Pet Peeve #10 - “Dialogue tags?” she asked. - Part Two
Dialogue punctuation. This is something that not so much annoys me but also tends to stick out more in your writing than a great, big red check mark across the page.
I think some writers get confused by the quotation marks. No worries. Just forget them. Use punctuation and capitalization like you usually would!
If the dialogue ends a sentence and a new sentence begins after, you punctuate the same, quotation marks or not.
With dialogue:
“I told you why!” Billie began twisting the ring on her finger. “I told you twice.”
Without dialogue:
She had told him why. She had told him twice, in fact.

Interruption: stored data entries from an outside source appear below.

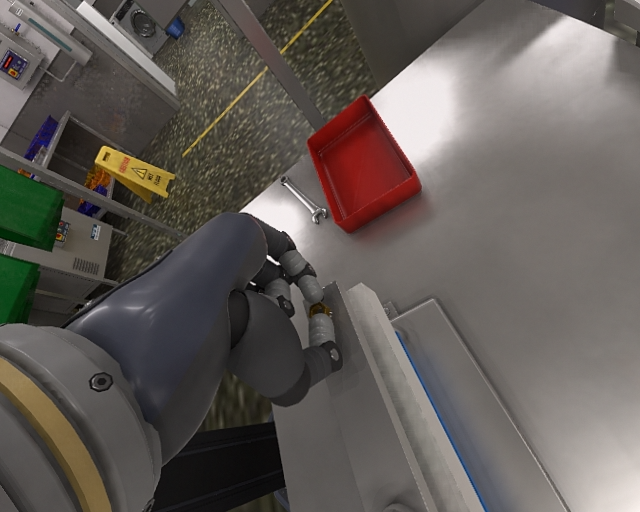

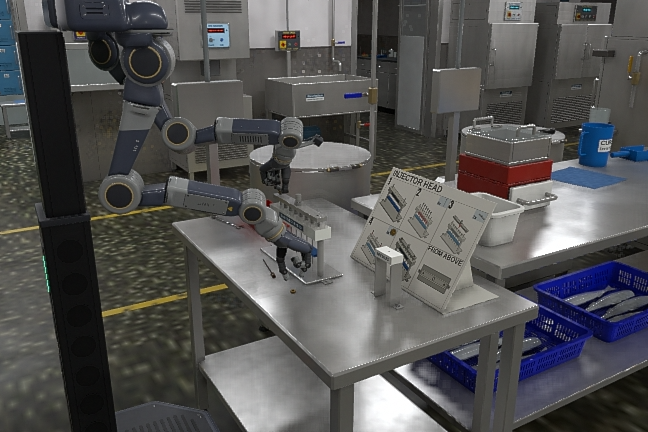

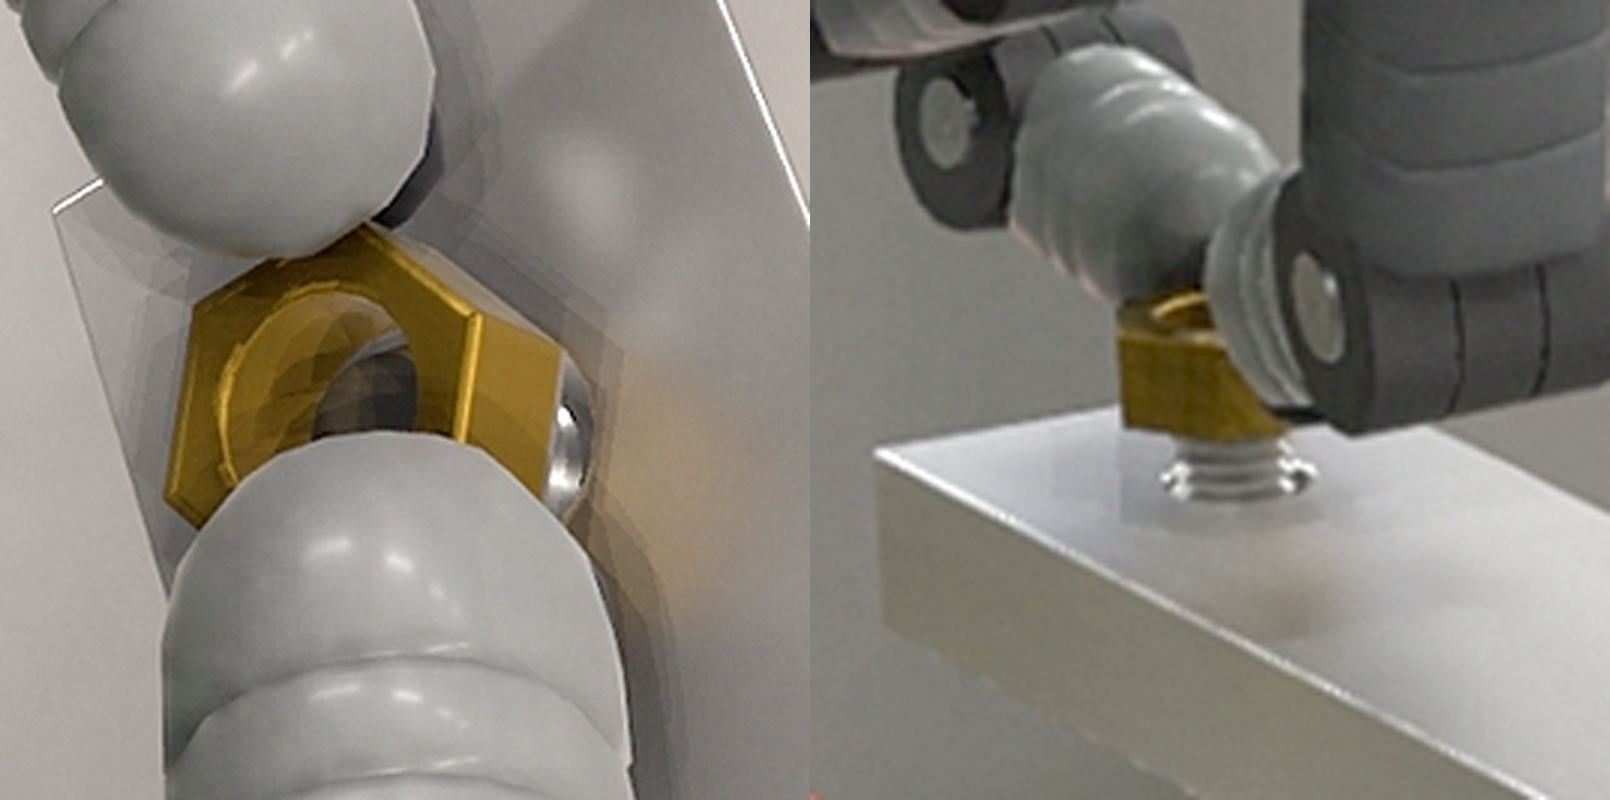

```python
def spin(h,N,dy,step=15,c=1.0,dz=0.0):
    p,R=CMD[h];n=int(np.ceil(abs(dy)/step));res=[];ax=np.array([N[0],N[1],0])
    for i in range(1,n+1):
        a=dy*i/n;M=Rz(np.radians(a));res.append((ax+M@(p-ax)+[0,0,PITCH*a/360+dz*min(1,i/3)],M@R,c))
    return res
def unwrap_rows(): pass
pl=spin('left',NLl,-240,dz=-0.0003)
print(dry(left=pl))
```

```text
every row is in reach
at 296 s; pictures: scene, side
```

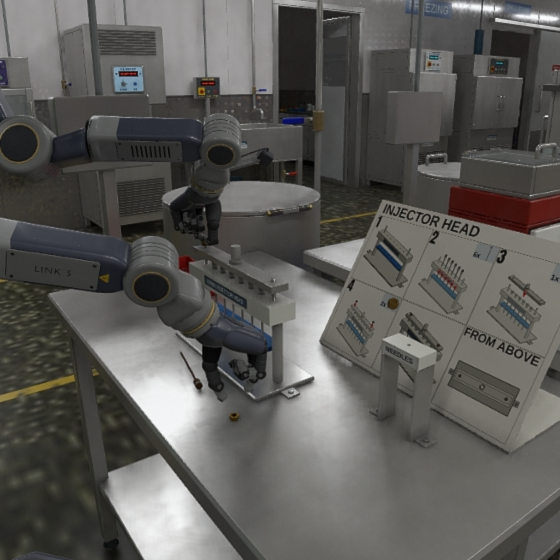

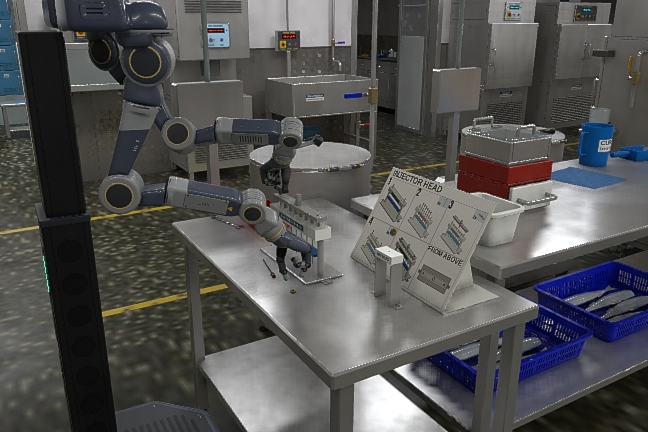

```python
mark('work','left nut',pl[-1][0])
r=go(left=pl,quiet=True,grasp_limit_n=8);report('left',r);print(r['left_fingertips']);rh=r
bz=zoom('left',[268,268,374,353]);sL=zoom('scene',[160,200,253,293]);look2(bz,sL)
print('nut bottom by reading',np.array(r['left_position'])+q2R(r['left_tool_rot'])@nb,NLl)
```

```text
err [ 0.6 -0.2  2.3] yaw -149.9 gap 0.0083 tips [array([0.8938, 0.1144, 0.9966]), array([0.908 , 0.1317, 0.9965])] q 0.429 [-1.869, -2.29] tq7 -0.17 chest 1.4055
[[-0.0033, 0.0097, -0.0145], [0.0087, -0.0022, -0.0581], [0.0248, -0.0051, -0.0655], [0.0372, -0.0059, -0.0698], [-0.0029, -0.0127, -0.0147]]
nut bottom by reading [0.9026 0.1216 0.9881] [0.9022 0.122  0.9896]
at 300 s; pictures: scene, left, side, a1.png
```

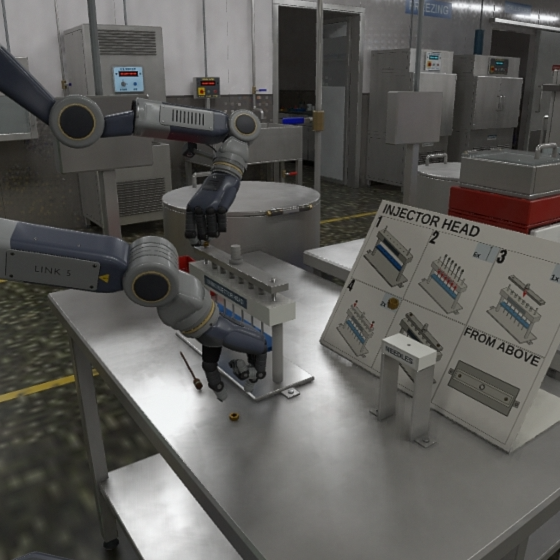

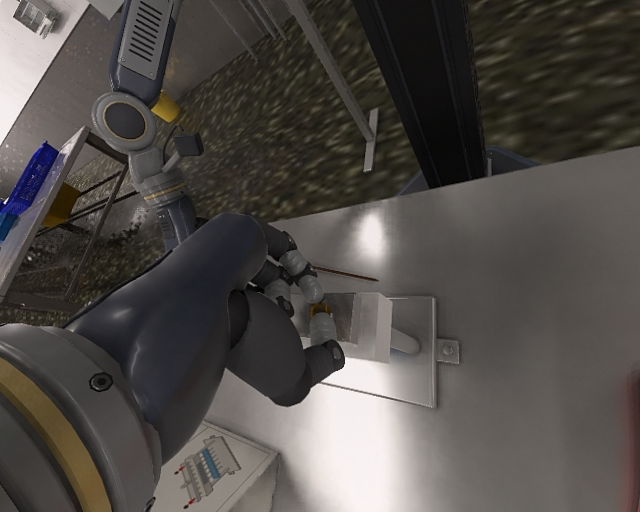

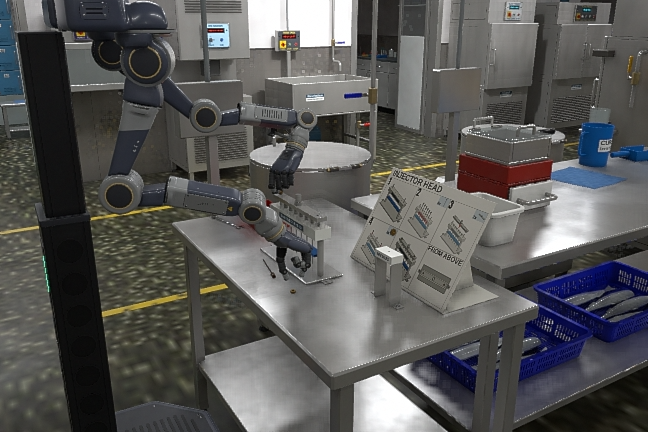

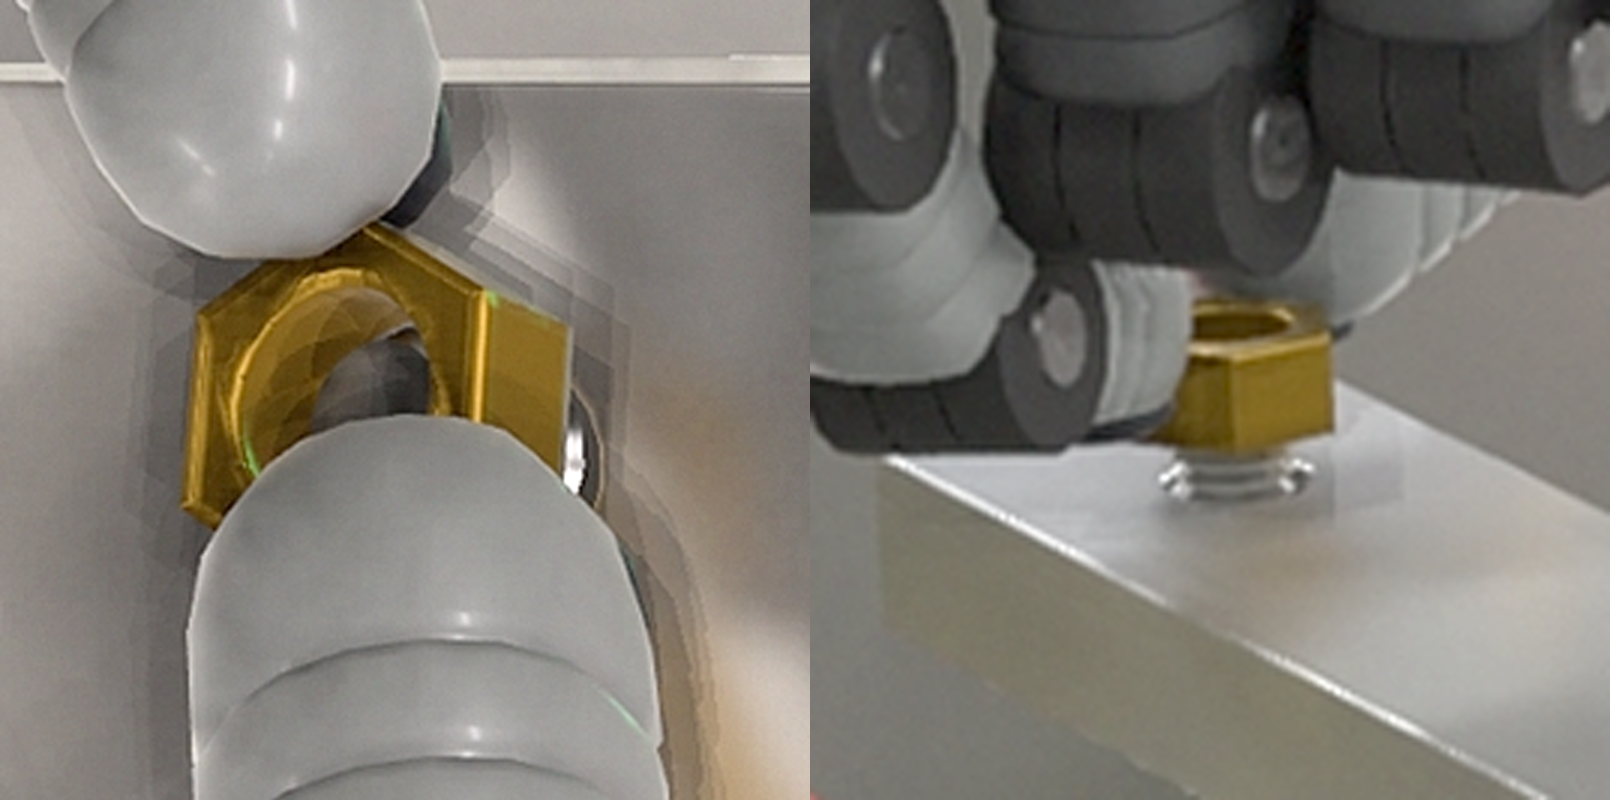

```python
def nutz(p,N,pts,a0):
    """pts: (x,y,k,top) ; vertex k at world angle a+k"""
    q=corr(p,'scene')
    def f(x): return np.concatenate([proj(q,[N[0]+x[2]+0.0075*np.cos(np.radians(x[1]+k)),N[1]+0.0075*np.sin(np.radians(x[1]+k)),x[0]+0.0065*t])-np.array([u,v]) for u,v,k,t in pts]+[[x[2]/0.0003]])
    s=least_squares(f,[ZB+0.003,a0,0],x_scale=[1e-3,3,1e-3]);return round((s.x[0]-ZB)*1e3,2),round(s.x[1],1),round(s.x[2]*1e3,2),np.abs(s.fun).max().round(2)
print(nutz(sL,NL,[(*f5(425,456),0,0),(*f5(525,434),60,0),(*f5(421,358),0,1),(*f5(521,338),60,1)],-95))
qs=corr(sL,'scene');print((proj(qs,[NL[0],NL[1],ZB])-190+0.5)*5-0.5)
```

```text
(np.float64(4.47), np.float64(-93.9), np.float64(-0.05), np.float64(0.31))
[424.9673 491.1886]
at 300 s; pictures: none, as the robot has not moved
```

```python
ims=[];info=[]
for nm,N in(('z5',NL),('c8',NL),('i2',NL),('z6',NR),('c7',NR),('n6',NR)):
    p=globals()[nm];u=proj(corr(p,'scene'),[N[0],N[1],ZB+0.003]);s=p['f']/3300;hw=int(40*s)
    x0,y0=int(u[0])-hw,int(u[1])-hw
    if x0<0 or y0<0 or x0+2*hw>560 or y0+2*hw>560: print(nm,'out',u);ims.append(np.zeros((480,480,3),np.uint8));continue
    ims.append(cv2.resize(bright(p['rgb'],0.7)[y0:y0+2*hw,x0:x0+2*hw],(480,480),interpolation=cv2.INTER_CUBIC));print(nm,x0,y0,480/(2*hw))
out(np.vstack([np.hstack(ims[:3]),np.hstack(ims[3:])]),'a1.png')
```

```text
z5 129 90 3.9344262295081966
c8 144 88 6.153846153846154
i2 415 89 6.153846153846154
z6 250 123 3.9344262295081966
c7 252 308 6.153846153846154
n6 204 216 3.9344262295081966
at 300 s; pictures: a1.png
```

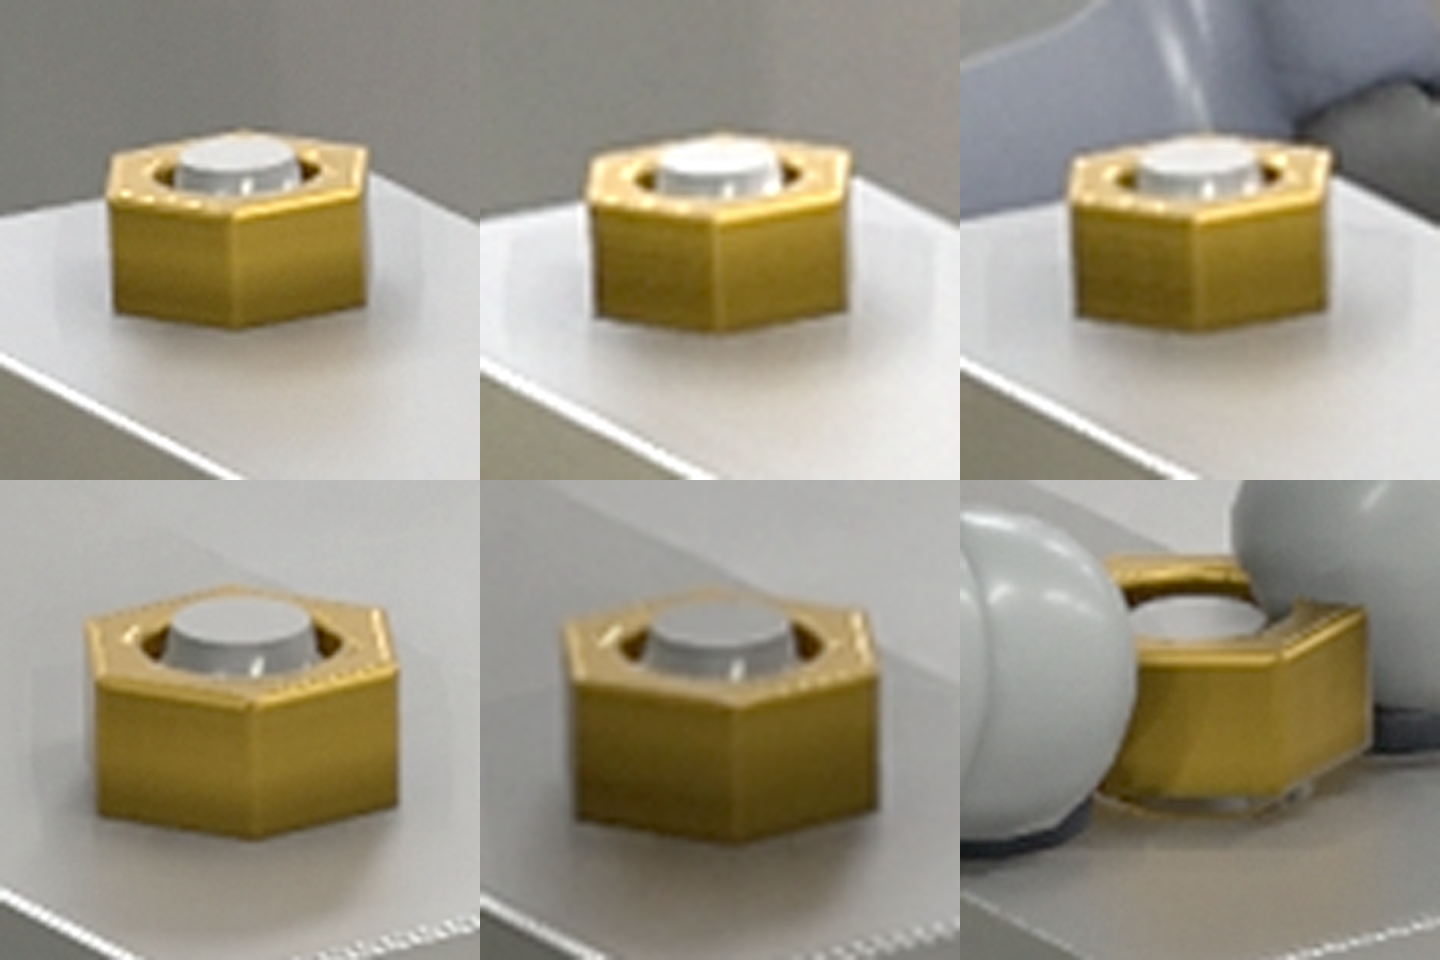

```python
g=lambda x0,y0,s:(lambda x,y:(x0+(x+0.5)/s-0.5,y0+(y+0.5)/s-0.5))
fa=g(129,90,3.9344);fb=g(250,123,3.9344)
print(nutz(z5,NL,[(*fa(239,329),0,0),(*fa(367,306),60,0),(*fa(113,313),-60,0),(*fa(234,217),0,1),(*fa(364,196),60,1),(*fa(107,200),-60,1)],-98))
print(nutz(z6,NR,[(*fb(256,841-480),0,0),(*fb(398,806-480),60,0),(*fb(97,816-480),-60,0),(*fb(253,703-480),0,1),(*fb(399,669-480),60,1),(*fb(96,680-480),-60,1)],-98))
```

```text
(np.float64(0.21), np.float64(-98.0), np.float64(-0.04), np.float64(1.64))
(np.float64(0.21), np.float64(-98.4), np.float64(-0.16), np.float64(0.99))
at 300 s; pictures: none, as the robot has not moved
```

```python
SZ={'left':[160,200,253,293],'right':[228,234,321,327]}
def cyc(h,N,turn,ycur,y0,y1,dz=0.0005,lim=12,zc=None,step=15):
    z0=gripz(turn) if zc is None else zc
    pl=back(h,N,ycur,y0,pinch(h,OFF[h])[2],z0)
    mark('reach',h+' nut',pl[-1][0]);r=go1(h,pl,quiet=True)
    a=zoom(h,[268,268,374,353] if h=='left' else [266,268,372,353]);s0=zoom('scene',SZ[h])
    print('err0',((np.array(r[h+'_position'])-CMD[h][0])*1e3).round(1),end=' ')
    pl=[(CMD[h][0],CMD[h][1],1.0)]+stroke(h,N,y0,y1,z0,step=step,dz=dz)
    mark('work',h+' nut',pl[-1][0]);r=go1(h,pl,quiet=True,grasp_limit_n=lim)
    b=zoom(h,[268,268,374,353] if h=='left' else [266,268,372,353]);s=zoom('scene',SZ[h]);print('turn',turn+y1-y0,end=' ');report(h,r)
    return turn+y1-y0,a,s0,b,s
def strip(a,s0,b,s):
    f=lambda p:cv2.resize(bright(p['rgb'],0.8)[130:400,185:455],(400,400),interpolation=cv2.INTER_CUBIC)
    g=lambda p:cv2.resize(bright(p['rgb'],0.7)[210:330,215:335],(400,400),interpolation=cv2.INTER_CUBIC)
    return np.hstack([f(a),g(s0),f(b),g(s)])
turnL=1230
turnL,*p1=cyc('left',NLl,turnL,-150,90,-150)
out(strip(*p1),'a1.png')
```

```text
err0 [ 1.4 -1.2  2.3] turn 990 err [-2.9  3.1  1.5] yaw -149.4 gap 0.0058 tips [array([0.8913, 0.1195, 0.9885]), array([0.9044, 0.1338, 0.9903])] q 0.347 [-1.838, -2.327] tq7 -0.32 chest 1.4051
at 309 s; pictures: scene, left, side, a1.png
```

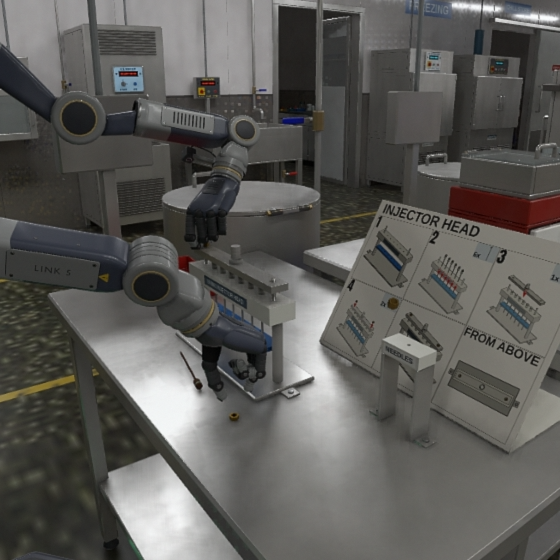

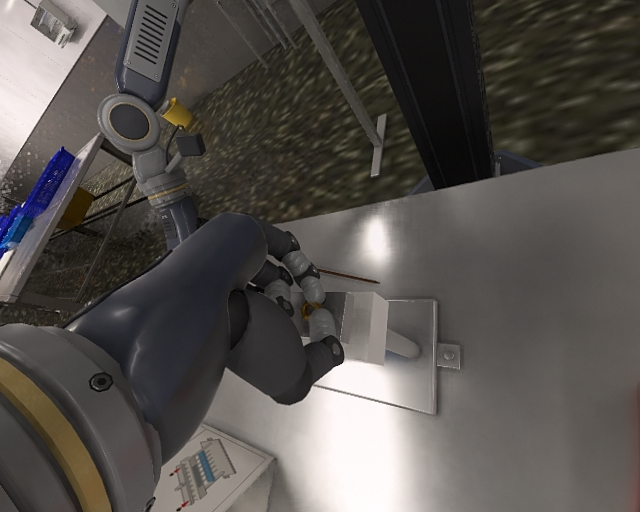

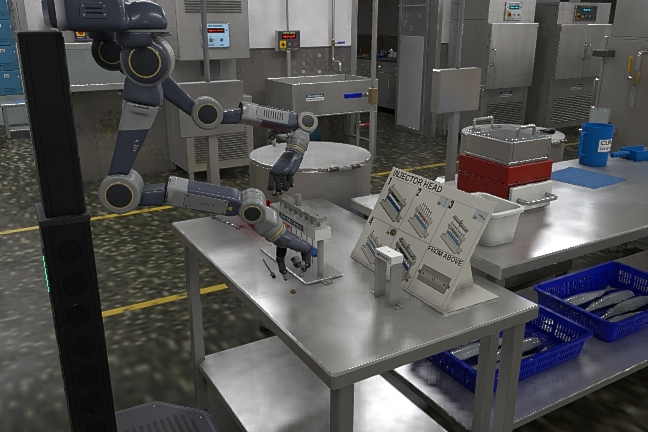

If the dialogue doesn’t end the sentence - if you’re using dialogue tags - then you punctuate with a comma. This is the tricky one though, because even if you use an exclamation mark, question mark, or hyphen, you lowercase what is outside the quotation marks. (Unless it’s a proper name, but you know that.)
“What do you mean, twice?” he asked.
“I meant what I said!” she said, now pouting.
“But I-” he began.
“Twice,” she said. “Twice, twice, twice. How hard is that to understand?”
Of course, you should not be using so many dialogue tags, but now you understand why I’m saying. Don’t let the quotation marks screw you up too much. They are your friends.
For further reading on dialogue tags, try this.


February 15th, 2007 at 12:57 am
Ah, finally! The long awaited dialogue punctuation post. Good post.
February 15th, 2007 at 5:22 am
Thank you very much. Glad you enjoyed.